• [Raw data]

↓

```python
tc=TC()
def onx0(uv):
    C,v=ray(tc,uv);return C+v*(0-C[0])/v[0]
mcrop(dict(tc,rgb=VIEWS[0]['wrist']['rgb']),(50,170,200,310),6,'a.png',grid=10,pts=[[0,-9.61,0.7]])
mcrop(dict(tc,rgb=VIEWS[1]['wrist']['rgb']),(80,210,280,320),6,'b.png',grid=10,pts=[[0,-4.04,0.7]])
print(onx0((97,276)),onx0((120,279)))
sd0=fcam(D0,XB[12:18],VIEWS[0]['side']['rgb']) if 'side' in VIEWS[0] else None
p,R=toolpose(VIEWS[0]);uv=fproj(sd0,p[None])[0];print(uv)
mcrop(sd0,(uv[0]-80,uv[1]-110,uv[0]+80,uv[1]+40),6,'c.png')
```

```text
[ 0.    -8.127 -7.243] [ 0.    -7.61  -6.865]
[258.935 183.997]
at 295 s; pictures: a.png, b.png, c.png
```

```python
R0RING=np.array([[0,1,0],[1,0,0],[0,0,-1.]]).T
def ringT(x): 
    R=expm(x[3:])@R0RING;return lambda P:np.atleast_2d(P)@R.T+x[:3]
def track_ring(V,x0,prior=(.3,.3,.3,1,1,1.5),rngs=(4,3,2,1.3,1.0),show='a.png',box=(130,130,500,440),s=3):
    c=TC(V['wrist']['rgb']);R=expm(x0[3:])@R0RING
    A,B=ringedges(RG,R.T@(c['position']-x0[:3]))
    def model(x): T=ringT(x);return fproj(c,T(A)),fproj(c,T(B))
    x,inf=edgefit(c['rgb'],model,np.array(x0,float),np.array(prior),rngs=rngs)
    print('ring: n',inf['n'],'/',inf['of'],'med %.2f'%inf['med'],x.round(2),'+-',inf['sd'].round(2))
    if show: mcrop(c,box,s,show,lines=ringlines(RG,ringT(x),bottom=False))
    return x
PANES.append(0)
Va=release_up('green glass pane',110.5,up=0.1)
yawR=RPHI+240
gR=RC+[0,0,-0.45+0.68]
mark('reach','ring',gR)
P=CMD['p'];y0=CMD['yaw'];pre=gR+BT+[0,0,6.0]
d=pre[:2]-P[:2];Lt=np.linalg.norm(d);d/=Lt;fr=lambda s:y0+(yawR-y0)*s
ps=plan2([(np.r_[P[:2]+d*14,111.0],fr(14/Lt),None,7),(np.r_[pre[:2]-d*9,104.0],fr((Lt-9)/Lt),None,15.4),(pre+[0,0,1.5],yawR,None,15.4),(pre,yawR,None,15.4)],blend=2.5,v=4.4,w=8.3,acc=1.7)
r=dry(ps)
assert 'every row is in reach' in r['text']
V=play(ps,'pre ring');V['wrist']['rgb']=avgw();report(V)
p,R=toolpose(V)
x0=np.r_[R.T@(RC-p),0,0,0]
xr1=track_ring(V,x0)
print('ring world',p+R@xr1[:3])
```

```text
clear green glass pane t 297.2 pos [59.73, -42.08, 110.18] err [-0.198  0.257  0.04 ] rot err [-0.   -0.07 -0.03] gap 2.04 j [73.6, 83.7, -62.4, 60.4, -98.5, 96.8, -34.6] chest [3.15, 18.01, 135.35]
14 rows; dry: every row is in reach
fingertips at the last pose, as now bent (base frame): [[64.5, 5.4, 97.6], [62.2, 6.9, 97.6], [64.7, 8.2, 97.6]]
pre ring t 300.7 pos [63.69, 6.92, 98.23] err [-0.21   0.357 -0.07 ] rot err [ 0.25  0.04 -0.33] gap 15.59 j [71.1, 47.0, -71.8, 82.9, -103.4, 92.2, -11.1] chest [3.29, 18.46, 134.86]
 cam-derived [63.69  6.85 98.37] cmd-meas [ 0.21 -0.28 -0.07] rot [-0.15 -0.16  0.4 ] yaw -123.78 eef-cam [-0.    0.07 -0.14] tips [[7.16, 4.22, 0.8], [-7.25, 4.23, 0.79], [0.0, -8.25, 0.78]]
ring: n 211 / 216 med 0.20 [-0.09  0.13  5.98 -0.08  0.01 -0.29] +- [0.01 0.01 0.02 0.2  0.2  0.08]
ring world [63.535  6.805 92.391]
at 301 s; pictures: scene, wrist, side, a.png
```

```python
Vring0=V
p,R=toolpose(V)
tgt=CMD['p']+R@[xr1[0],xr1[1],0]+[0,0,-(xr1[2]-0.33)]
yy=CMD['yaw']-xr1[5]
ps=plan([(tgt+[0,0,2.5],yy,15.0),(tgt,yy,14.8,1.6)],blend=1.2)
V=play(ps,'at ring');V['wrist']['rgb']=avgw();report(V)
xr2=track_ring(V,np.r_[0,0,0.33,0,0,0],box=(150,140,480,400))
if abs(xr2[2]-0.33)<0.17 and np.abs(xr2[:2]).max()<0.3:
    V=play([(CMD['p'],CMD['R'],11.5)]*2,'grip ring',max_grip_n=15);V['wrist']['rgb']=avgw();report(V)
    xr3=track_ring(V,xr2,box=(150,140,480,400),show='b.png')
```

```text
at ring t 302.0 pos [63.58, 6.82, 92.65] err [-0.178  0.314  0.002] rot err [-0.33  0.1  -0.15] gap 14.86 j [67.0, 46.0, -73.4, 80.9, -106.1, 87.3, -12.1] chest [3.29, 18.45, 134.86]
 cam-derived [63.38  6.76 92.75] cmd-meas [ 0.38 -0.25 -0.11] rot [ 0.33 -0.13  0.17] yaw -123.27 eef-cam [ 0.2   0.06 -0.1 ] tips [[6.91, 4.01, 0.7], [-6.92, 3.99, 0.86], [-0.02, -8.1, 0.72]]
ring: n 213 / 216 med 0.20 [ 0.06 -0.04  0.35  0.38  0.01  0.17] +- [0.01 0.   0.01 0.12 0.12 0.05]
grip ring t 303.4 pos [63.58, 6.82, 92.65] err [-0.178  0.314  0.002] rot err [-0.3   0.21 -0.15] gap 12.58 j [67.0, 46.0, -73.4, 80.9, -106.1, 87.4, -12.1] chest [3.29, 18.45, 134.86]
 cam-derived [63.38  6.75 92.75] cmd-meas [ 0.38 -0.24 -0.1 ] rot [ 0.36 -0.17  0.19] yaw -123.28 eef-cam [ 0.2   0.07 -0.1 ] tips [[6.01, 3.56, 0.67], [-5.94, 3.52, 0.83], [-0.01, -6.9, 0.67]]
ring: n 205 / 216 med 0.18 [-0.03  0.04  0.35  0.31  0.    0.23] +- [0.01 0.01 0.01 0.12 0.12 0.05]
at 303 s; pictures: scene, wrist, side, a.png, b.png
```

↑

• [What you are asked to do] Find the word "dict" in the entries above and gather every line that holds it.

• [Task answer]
mcrop(dict(tc,rgb=VIEWS[0]['wrist']['rgb']),(50,170,200,310),6,'a.png',grid=10,pts=[[0,-9.61,0.7]])
mcrop(dict(tc,rgb=VIEWS[1]['wrist']['rgb']),(80,210,280,320),6,'b.png',grid=10,pts=[[0,-4.04,0.7]])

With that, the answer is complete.